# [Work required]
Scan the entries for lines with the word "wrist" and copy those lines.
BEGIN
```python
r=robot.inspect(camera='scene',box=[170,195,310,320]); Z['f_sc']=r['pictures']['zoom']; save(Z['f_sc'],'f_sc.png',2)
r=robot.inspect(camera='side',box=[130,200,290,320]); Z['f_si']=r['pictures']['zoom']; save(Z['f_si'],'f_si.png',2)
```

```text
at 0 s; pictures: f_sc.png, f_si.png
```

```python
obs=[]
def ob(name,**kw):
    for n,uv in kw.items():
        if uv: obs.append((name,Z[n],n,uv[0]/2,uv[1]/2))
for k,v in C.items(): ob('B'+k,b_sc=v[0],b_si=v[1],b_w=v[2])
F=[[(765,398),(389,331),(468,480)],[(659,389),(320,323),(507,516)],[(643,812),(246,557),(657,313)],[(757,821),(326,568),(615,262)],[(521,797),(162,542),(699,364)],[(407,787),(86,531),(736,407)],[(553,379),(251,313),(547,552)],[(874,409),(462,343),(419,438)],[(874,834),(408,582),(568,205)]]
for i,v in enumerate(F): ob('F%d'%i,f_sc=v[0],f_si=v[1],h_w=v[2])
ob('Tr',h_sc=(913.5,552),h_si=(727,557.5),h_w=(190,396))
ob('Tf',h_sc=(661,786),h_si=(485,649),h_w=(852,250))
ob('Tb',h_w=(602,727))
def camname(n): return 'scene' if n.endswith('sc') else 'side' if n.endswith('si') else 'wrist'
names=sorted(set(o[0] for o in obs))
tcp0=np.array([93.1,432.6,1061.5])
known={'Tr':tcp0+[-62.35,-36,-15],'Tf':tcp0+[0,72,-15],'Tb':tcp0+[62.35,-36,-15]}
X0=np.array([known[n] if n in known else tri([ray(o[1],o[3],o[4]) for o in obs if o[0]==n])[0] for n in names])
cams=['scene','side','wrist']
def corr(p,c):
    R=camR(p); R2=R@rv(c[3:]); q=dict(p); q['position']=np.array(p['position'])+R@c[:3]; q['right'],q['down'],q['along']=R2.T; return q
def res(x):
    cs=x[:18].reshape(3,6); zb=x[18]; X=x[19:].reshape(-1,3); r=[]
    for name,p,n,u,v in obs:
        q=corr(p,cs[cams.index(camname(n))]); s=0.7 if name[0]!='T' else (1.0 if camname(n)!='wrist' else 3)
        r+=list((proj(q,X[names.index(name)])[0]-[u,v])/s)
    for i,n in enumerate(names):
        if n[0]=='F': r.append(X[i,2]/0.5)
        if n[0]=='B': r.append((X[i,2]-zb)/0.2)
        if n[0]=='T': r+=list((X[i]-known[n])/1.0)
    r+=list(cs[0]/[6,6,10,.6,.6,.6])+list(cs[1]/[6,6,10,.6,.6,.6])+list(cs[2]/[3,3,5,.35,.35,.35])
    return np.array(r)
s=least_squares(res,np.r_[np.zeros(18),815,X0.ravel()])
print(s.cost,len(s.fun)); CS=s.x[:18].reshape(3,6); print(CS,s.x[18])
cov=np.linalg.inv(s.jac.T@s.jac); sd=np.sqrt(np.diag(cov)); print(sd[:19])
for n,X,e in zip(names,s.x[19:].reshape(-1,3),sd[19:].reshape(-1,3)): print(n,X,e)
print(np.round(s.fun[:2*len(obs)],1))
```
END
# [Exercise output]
def camname(n): return 'scene' if n.endswith('sc') else 'side' if n.endswith('si') else 'wrist'
cams=['scene','side','wrist']
        q=corr(p,cs[cams.index(camname(n))]); s=0.7 if name[0]!='T' else (1.0 if camname(n)!='wrist' else 3)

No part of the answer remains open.